Another problem with the FDA report is they tested "various cartridges" from 2 brands of electronic cigarettes and only one cartridge had detectable levels of DEG. Again, there is no mention of the number of cartridges tested. Was it 10, 100, 1000? Anyone who is familiar with scientific testing knows that before a conclusion can be made, the results must be significant and repeatable. One cartridge from a number quantified by the FDA as "various" does not fit this criteria. In short, the report shows no evidence that the e cig causes adverse health effects.
Dr. Janci Chunn Lindsay, Ph.D. analyzed the procedures used by the FDA for their report. Dr. Lindsay is the Senior Scientist of the Toxicology & Mechanistic Biology Division at Exponent Engineering and Scientific Consulting. She has an extensive background in pulmonary medicine research and has evaluated toxicant contributions to lung disease such as asthma, chronic obstructive pulmonary disease (COPD), bronchitis and pulmonary fibrosis associated with chemical, drug, or particulate exposure.
Her report contained several key points:
1.) The (FDA) report failed to present standard protocols for proper study design with regards to the testing of the referenced control device, documenting the number of samples tested either within or across tests, or presenting statistical analysis when quantifiable results were obtained.
2.) In the lots tested by the FDA, none of the key chemicals of concern in this study such as TSNAs and tobacco-associated impurities were able to be quantifiable measured in the liquid of cartridges because they were all below the limits of quantification (LOQ).

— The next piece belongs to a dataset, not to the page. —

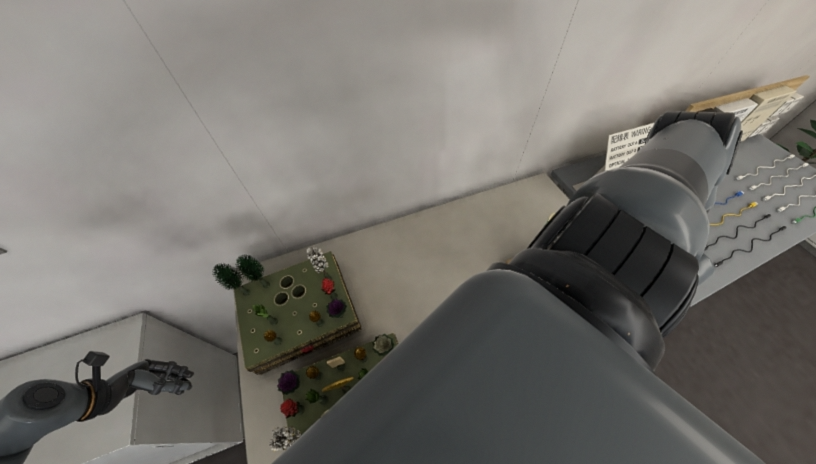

3.) All of the tobacco-associated impurities found in the products were “present but at less than the level of the Nicotrol® inhaler" (The Nicotrol Inhaler is a prescription medical device approved by the FDA for use in smoking cessation.)
4.)There is no indication in the published scientific literature that cotinine or ß-nicotyrine are carcinogenic or have toxicity ratings of concern. These were the only tobacco-associated impurities found in trace levels in the vapor phase of (some of) NJOY’s products.
5.) Data presented in the report does not adequately support the opinion that users of ecigs would be exposed to TSNAs and tobacco-specific impurities in the vapor phase during normal device use; and if exposed, that those levels would be a health concern as compared to other FDA-approved products.